Lessons From a Lamp Post: Why the numbers don't add up. Part 4 of 4
I am not a prepper, or a survivalist, or a doomsday bunker kind of guy but I am concerned about what I see happening in our country. I believe people are basically good, although not all of them and certainly not all the time. Like most citizens of our modern technological world I am wholly reliant upon a fragile web of services to meet my most basic needs. Now that Home Land Security has announced cyber war as the top most threat faced by America, have you considered what will happen if those services collapse? I am convinced that the answer is chaos. It’ll take a few days, but when people figure out that the power isn’t coming back on, and there is no water, and their store is out of food, and their car is out of gas, attitudes are going to change!
A simple example might be in relating to the recent natural disasters like Hurricane Katrina and Hurricane Rita a few months later. Approximately 3.7 million people attempted to evacuate creating predictable results. The scene along the stalled evacuation route was like a segment from an apocalypse movie; crowds milling restlessly, gas stations and mini-marts picked clean and heaped with trash, and stranded families sleeping by the side of the road. After these hurricanes nobody had any illusions that help was on the way. So have you thought about what you will do if your power never comes back on, or your grocery store shelves are never restocked?
Regrettably, much of the gun violence after Katrina was racially-motivated demonstrating how bad and how quickly things can degrade into chaos. White vigilantes targeted Black people and four police men were convicted of shooting Blacks who were trying to walk to safety. Obviously guns in the hands of bad guys did not make the situation better, they made it worse. The New Orleans Police Superintendent’s suggestion to confiscate all firearms didn’t help either, even though it’s almost understandable given that he was under staffed because many of his officers had evacuated with the other victims.
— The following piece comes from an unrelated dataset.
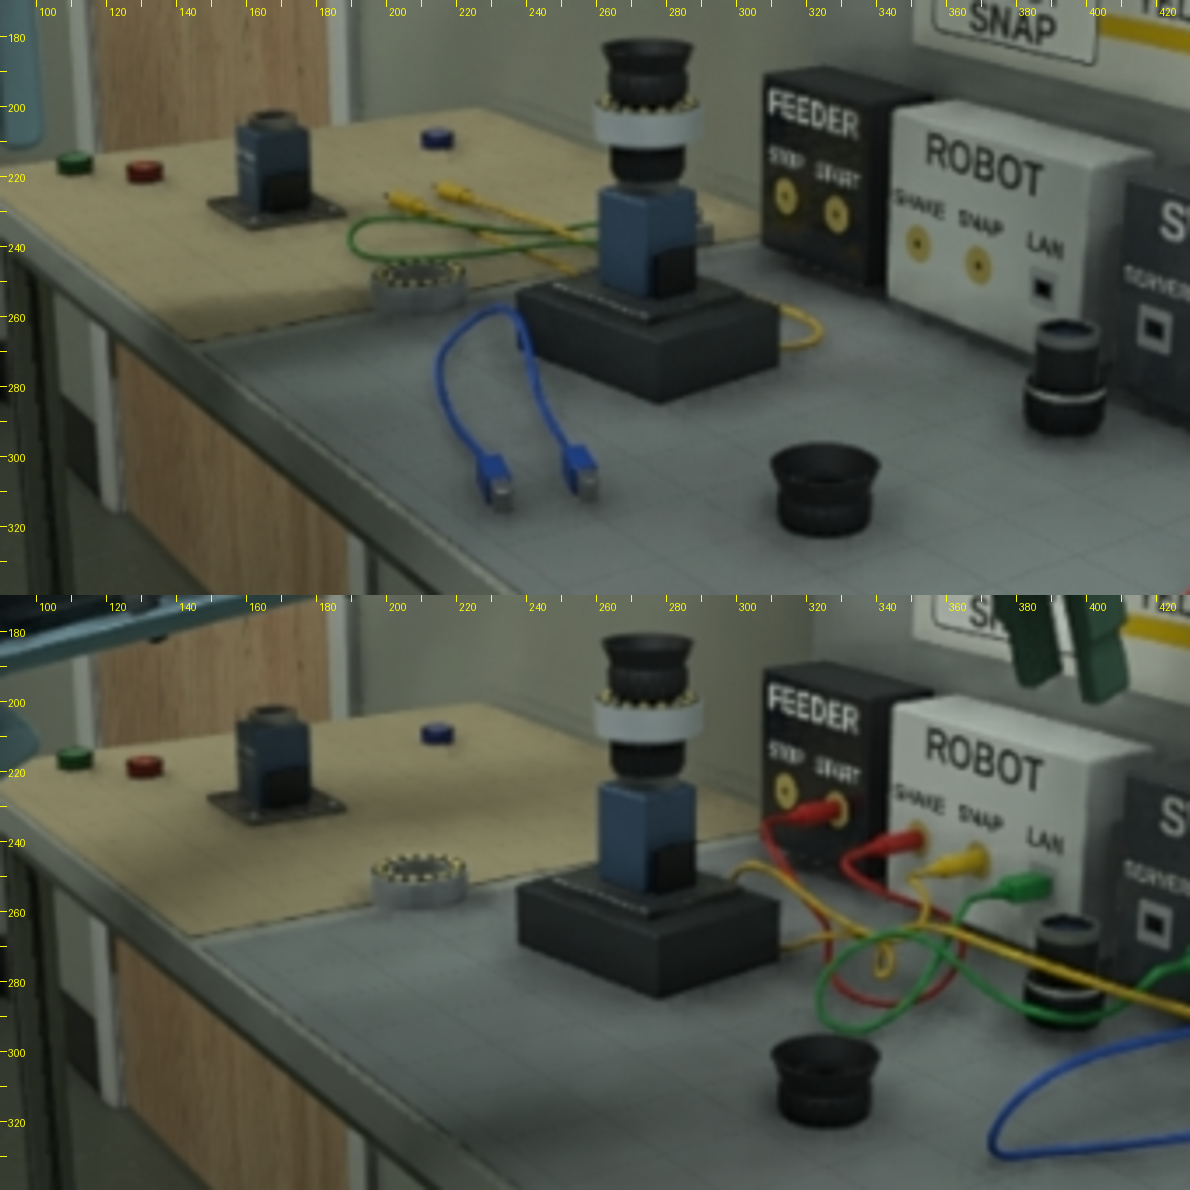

I might be persuaded to accept the Superintendent’s plea that “no civilians be allowed to carry pistols, shotguns, or other firearms” if the police are willing and able to perform their duties. In any case this should never be extended to the right to protect one’s self in one’s home. Regardless, the Superintendent’s futile suggestion would not have worked anyway because the recalcitrant criminal will not be turning in his (or her) guns for the greater good.
Another example is the massive earthquake in Haiti a few years ago. An estimated 2.5 million people were displaced from their homes, and after big $$ the people are still living in temporary shelters. In fact I recently heard on NPR that it would have been more efficient if the United States had given every person $10,000.00 on which they could be living well, instead of wasting money on grand schemes that never reached the populace. Add to our threat of earthquakes, climate change, pandemic, meteor strike, terrorist attack, and now cyber war and it’s easy to see why I think we are woefully under prepared!